The Age of Aquarius always ends in Altamont and gulags. Why not also Jihad?
Adam Gadahn adapted Osama bin Laden’s message to a generation of teens who grew up believing that America was racist, “freedom and democracy that you call to is for yourselves and for white race only”, destroying the environment, ranting that “you have destroyed nature with your industrial waste and gasses… despite this, you refuse to sign the Kyoto agreement” (Adam had started out as an environmentalist), and oppressing the rest of the world. Starting with the leftist premise that America was evil, Al Qaeda made perfect sense. And to leftists it still does.
The first Al Qaeda influencer is postmortem piggybacking on a culture of radical activism that has made Islamic terrorism into the ultimate counterculture.
The Guardian profiles Americans who reacted to Islamic terrorism by reading the Koran and converting to Islam. The dead-eyed Manson followers and Jim Jones cult members are reading Korans and shouting “ceasefire”, they’re blocking traffic and having hysterics at the Capitol.
The Left has always drawn on fractured souls for its causes. Even more than dynamiting buildings, it set bombs to blow up the culture and its values. The more people it broke, the more recruits it gained. Islamists in America have gone beyond recruiting in prison and are recruiting from this same broken base. Mom and Dad may have protested the war, but Junior is a Jihadist.
Islam, like the Left, promises to destroy a failed world built on oppression and lies, in order to save it. Behind the apocalyptic idealism is the same perversity that led Adam Gadahn to threaten that, “the streets of America shall run red with blood.” Was this rhetoric really all that different from the anarchists, the Black Panthers or the Symbionese Liberation Army?

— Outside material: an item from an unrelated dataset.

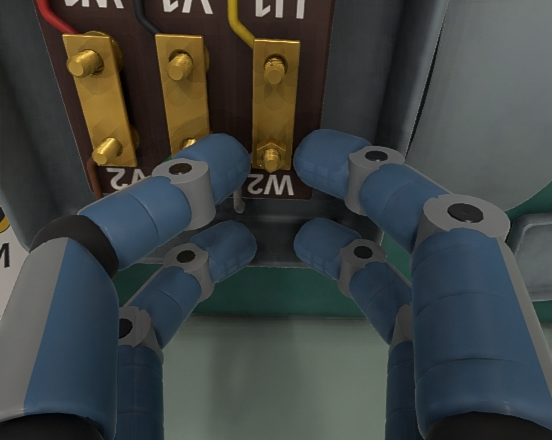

The radicals have become one great big apocalyptic gestalt, castrating teenagers, burning down pro-life centers, marching through the streets, tearing down statues and looting stores. The spectacle of it matters more than the details of the ideology. Like Mao’s Cultural Revolution, some teens robotically repeat verbose dogma they don’t understand, whether it’s Critical Race Theory or Hadiths, because it lets them run around destroying things and terrorizing people.
The destructive impulses that leftist radicals and Islamic terrorists channel are fairly similar. And not so different from the Hitler Youth. Put on a uniform, shock your parents and wreck things. The more you rage and hate, the stronger you feel and the more you bypass the hard work of adulthood. Radical politics is just another way for teenagers to never grow up.

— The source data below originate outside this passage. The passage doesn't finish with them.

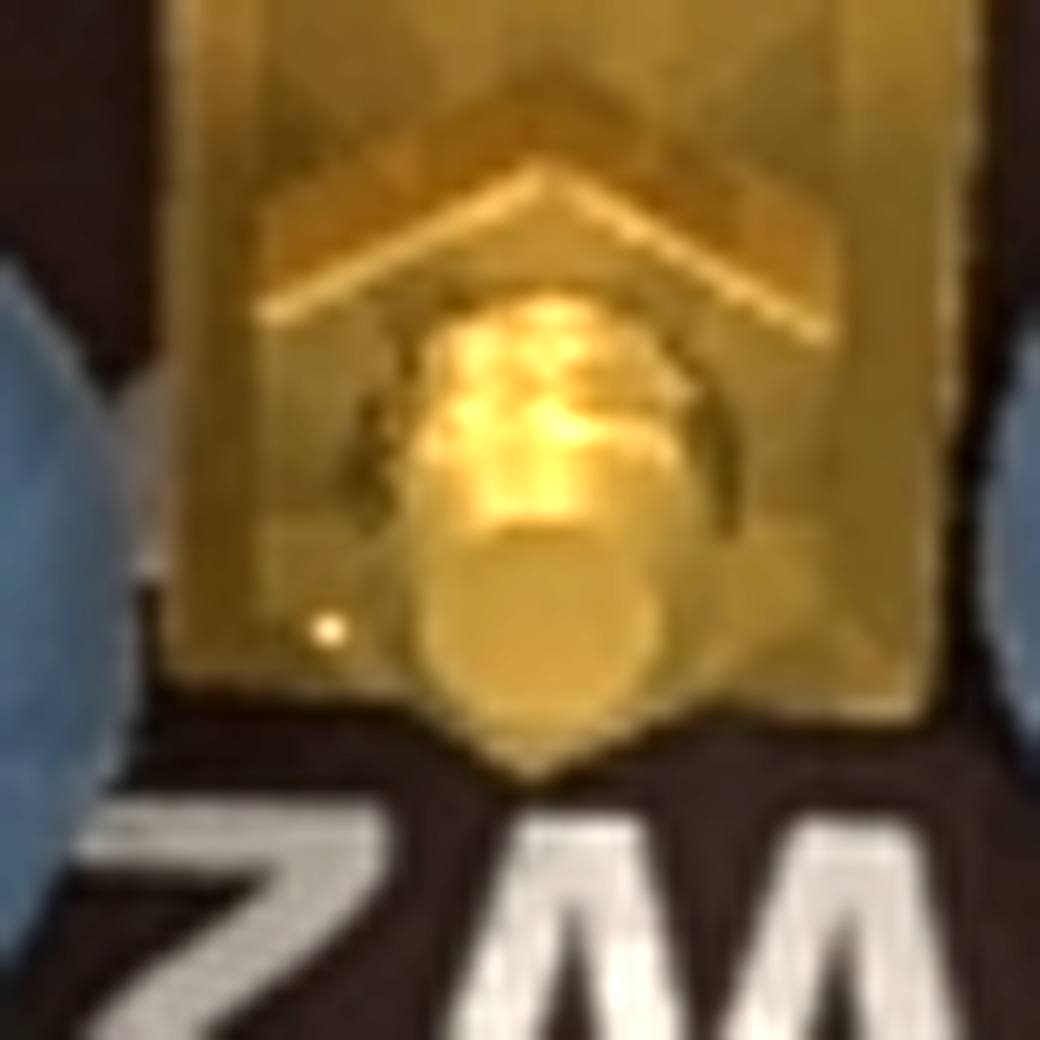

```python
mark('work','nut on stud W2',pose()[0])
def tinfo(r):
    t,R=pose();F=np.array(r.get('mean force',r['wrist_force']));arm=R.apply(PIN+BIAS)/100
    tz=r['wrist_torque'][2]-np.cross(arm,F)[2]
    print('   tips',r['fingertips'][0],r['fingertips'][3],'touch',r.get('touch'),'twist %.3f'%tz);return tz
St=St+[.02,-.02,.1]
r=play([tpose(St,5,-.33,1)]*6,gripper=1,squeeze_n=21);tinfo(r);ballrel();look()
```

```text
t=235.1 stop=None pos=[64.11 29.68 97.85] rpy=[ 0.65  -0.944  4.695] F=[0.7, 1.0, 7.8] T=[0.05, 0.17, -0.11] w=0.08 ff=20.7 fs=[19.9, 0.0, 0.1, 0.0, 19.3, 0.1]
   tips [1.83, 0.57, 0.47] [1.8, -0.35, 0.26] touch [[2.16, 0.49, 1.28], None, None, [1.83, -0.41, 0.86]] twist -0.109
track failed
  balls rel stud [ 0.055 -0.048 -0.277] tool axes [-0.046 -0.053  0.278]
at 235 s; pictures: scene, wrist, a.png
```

‘Azzam the American’ was a Jihadist Peter Pan who never had to grow up. He’s dead now. And some of those radicals protesting for Hamas will eventually convert and follow in his footsteps.

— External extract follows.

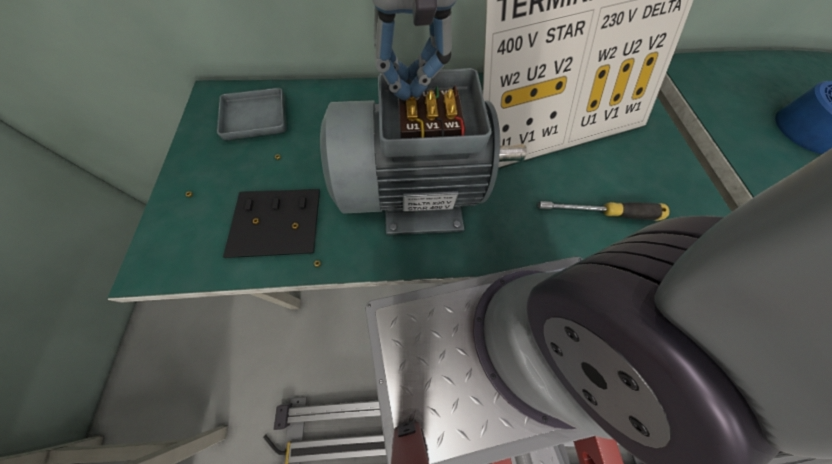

Adam Gadahn understood instinctively how to take a foreign ideology and make it palatable to those like him, but we’re now in a world and a country full of Adams. Social decay has been supplemented by educational and pop culture indoctrination. TikTok is happy to spread Osama’s message as long as it weakens America. There is a world of strange bedfellows out there all happy to see us fall. And if we are not careful, some of them will be our children.
The return of ‘Azzam the American’ is a reminder that we’re not just in a war, but a culture war. A broken and divided nation is in no shape to defeat a vast enemy that is already inside our borders. The War on Terror is an extension of the old culture war we’ve been losing until now. Islamic terrorism could not succeed unless it could rely on a fifth column inside our countries.
After 9/11, it was clear that we would have to win an internal war to win an external one. Now as the wars come together and the enemy roams our streets, the need is more urgent than ever.
Either we defeat the enemy within or the war is lost.